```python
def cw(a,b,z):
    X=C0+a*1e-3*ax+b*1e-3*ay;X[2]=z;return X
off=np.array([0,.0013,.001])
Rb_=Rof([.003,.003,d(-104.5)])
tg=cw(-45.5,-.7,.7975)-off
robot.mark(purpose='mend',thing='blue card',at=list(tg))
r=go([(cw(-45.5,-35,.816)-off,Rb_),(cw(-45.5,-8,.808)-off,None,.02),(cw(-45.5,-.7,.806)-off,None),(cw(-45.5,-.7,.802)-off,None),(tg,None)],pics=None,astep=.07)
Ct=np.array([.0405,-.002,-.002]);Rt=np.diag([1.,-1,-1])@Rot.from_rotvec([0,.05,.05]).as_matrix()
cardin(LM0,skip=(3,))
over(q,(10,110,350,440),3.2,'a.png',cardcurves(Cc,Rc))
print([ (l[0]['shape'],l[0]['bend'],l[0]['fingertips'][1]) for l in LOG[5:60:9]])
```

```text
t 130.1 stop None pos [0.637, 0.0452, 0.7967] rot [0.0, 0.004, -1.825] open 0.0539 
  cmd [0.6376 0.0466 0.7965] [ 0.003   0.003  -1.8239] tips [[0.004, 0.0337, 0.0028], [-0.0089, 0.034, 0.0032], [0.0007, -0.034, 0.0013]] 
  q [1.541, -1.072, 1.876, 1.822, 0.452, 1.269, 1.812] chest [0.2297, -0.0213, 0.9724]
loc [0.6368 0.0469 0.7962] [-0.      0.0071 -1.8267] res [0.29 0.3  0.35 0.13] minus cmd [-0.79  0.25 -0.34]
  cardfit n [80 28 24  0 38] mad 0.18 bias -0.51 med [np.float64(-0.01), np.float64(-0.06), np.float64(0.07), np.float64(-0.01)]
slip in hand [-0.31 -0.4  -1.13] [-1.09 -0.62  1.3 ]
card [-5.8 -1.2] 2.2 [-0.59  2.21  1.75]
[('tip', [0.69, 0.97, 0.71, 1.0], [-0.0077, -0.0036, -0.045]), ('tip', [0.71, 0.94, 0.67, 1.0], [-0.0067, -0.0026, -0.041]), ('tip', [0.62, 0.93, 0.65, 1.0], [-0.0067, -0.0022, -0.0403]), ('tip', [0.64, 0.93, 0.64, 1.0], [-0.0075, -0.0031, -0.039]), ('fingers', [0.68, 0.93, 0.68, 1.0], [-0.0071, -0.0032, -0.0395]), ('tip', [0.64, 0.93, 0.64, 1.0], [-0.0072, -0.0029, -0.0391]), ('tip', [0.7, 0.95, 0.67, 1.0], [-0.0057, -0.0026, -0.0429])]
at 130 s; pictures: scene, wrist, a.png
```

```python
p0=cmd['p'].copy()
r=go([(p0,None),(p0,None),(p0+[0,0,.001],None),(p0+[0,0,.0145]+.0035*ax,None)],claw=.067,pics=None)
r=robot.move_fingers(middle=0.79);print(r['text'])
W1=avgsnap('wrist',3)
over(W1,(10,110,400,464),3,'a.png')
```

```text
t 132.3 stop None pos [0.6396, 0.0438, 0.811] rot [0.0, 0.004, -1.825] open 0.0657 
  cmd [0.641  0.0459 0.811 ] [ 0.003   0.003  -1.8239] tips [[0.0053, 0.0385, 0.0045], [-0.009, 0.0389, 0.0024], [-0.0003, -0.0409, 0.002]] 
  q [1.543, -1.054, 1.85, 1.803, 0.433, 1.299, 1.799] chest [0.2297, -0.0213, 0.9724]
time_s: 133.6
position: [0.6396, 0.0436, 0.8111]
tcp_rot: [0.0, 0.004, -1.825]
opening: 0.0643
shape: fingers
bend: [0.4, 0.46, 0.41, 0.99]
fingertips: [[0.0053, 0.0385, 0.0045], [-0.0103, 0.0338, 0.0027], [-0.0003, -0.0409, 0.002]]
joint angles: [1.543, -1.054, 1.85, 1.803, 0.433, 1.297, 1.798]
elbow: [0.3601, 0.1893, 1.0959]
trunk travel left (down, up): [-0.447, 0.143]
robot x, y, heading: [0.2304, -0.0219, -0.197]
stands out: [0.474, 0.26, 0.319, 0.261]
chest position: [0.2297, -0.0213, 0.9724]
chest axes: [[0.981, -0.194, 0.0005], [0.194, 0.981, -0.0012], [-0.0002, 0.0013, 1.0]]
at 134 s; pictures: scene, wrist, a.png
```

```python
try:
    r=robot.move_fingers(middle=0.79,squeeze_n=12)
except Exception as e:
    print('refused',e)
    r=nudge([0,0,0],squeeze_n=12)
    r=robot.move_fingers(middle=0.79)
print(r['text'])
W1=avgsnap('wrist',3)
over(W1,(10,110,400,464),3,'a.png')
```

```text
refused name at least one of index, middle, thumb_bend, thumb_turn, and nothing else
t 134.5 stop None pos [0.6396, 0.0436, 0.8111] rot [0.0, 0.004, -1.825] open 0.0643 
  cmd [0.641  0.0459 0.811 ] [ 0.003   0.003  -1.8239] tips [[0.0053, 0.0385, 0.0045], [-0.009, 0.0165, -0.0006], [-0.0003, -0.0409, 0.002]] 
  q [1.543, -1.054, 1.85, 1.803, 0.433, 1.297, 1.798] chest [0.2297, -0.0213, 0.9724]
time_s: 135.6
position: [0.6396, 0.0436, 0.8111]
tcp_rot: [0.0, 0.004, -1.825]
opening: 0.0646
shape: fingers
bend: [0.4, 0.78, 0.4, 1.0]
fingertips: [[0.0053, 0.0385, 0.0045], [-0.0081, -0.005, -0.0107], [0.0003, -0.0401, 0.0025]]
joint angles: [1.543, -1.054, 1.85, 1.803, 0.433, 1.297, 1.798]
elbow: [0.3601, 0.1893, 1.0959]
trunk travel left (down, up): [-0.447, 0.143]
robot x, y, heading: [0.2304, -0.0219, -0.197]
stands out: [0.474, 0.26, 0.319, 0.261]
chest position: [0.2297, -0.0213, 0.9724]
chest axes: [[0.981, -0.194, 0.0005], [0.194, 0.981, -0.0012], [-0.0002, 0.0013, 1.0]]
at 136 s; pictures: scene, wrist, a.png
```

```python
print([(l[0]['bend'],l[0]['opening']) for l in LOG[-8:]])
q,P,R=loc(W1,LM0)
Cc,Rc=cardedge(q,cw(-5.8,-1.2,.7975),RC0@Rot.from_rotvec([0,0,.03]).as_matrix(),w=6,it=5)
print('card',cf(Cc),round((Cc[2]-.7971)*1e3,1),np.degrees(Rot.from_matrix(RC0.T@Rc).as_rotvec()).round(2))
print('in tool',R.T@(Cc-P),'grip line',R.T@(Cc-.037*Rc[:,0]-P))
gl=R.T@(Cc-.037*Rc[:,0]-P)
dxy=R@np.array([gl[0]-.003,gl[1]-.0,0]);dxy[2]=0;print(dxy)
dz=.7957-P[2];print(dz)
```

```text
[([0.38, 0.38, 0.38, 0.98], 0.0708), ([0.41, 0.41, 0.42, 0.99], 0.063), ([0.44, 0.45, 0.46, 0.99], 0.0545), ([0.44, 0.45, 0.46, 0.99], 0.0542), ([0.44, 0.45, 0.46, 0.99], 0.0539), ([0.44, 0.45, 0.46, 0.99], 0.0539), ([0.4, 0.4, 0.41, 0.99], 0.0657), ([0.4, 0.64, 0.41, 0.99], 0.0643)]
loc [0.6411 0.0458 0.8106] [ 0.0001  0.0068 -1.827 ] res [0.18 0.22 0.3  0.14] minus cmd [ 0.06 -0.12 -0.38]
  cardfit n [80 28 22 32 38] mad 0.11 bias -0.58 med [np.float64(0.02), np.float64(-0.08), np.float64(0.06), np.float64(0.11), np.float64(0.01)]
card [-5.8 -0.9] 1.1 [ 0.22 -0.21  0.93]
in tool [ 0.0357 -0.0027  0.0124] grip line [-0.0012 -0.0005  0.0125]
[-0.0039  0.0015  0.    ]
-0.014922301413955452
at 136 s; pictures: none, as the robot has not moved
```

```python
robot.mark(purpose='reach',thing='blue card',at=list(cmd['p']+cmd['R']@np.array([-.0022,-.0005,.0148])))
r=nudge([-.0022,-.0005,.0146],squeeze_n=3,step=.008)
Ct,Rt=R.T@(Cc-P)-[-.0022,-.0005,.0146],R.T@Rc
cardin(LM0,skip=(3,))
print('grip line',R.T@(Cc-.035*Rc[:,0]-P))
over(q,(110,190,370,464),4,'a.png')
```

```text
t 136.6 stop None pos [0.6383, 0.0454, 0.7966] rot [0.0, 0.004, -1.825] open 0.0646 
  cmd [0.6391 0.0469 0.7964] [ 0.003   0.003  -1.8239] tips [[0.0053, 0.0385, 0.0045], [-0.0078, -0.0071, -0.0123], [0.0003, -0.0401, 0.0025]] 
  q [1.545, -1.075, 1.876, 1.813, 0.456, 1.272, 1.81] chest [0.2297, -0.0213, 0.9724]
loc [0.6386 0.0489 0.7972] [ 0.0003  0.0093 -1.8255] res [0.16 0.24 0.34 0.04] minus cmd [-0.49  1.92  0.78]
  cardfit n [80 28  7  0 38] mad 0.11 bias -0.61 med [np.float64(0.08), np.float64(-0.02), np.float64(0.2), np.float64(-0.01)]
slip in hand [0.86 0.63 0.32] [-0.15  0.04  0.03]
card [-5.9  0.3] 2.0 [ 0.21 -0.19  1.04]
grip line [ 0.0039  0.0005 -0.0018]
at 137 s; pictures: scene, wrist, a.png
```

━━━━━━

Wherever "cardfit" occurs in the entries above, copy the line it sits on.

  cardfit n [80 28 24  0 38] mad 0.18 bias -0.51 med [np.float64(-0.01), np.float64(-0.06), np.float64(0.07), np.float64(-0.01)]
  cardfit n [80 28 22 32 38] mad 0.11 bias -0.58 med [np.float64(0.02), np.float64(-0.08), np.float64(0.06), np.float64(0.11), np.float64(0.01)]
  cardfit n [80 28  7  0 38] mad 0.11 bias -0.61 med [np.float64(0.08), np.float64(-0.02), np.float64(0.2), np.float64(-0.01)]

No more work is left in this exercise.